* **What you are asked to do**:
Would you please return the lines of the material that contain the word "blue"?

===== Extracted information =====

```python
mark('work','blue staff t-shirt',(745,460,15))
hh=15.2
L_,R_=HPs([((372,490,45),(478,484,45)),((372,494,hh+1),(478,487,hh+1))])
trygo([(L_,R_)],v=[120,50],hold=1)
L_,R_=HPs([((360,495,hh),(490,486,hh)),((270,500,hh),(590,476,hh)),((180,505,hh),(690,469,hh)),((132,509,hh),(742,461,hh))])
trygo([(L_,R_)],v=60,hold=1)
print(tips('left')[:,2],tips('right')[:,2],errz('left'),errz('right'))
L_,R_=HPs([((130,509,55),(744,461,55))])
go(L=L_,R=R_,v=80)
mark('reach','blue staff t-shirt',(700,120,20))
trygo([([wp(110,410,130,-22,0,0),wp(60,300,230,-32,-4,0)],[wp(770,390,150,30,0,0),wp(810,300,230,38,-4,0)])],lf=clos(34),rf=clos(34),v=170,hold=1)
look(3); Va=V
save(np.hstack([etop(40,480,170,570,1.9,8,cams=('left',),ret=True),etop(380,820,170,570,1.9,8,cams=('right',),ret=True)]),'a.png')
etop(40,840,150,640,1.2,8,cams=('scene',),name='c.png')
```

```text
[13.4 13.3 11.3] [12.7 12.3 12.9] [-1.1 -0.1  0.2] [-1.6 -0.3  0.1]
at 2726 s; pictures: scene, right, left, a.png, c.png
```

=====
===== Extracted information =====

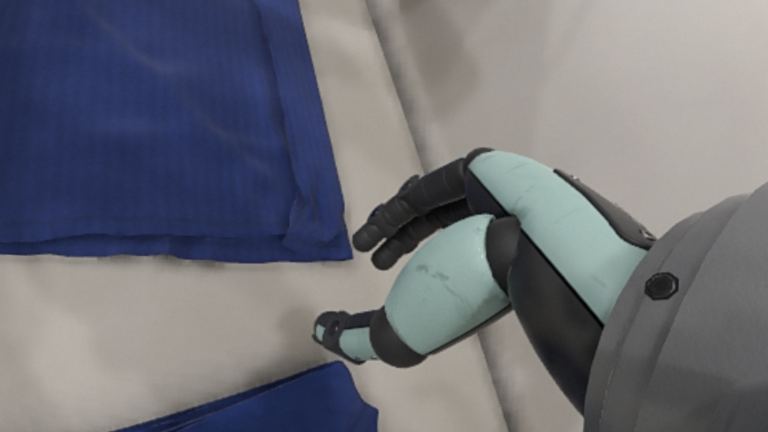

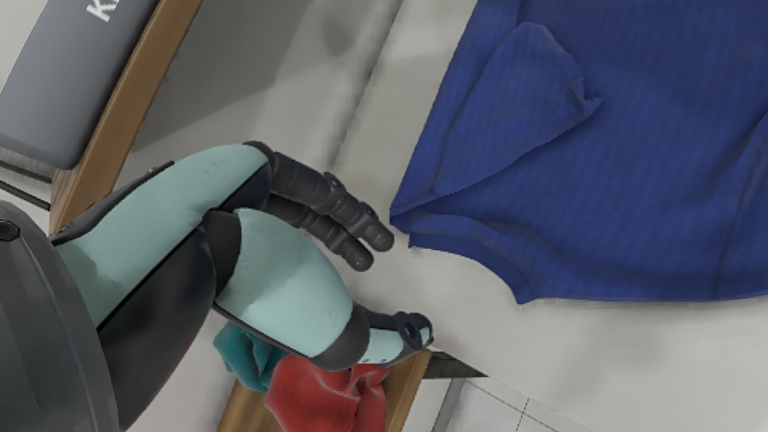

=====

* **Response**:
mark('work','blue staff t-shirt',(745,460,15))
mark('reach','blue staff t-shirt',(700,120,20))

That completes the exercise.